Hawai'i also has connections to the dispute over the estate of artist Georgia O'Keeffe. The will she signed in 1979 at age 91, and additions to her will five years later, gave her assistant, part-time Hawai'i resident Juan Hamilton, 70 percent of her $70 million estate. The will was contested by members of her family, including niece June Sebring, who lives in Hawai'i. The Georgia O'Keeffe Foundation, born of a bitter lawsuit between Hamilton and the relatives, has overseen the distribution of her works.

Those cases are the extreme, though, said Larsen, who has a good story about a multimillion-dollar estate being divided among three children.

"They worked it out until they got to the lawn furniture," he said. "It was from Sears & Roebuck, worth about $200. The kids were certain they wanted to fight. They each hired separate lawyers."

When they got to court, "the judge said 'sell it,' " Larsen said. "The kids said no. She said, 'Figure it out,' rapped her gavel and said, 'Next case.' "

Talk it out

The biggest problem in estate planning is a lack of communication, estate planners say.
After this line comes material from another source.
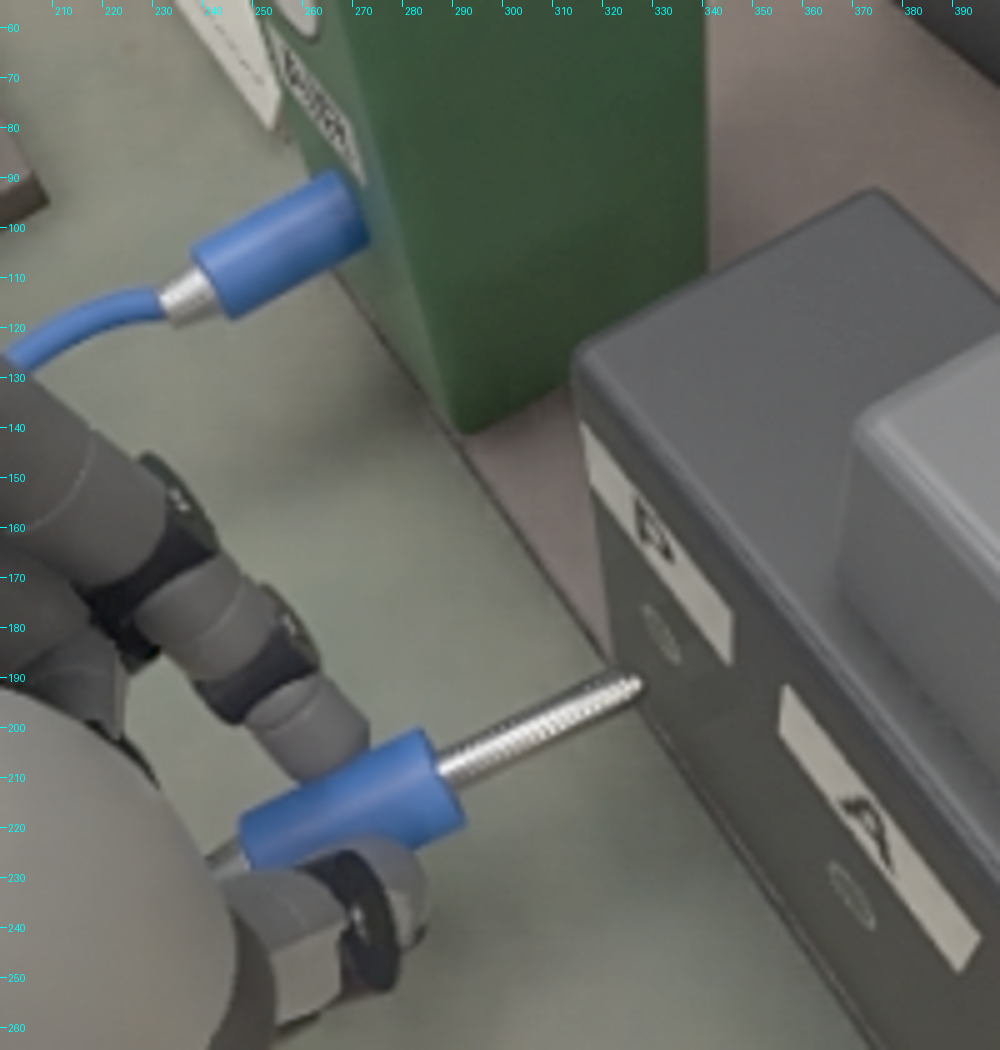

People don't want to think about their mortality or talk about what should happen after they are gone, and many people keep their plans secret.

There's no one plan that works for sure, said Rowen Young, a probate lawyer who has a weekly radio show about living trusts and probate on KHVH 830 AM.

"One of the true things you leave to your children is wisdom," he said. "The smart people will give everything away before they die to avoid lots of fights."

That's what Kathy Hallock's 79-year-old mother is doing.

Hallock already has her mom's stainless steel bowl in the kitchen and treasures the thimble and sewing scissors passed down from her grandmother and her mother.

Hallock's husband, Don, a family therapist, has a 4-by-5-inch view camera on a wooden tripod, passed down from his late father, a former park ranger and friend of famed photographer Ansel Adams.

Don also has his dad's 1920s-era binoculars inscribed with his dad's fraternity letters.

But when his dad died, Don didn't want more from his father's second family. He had all of the memories he needed.

The greatest legacy of Kathy and Don's fathers may be that their families have remained close in their absence.

"When families want to fight more than they want to cooperate, they will fight," Kathy Hallock said. "If they want to cooperate more than they want to fight, they will cooperate."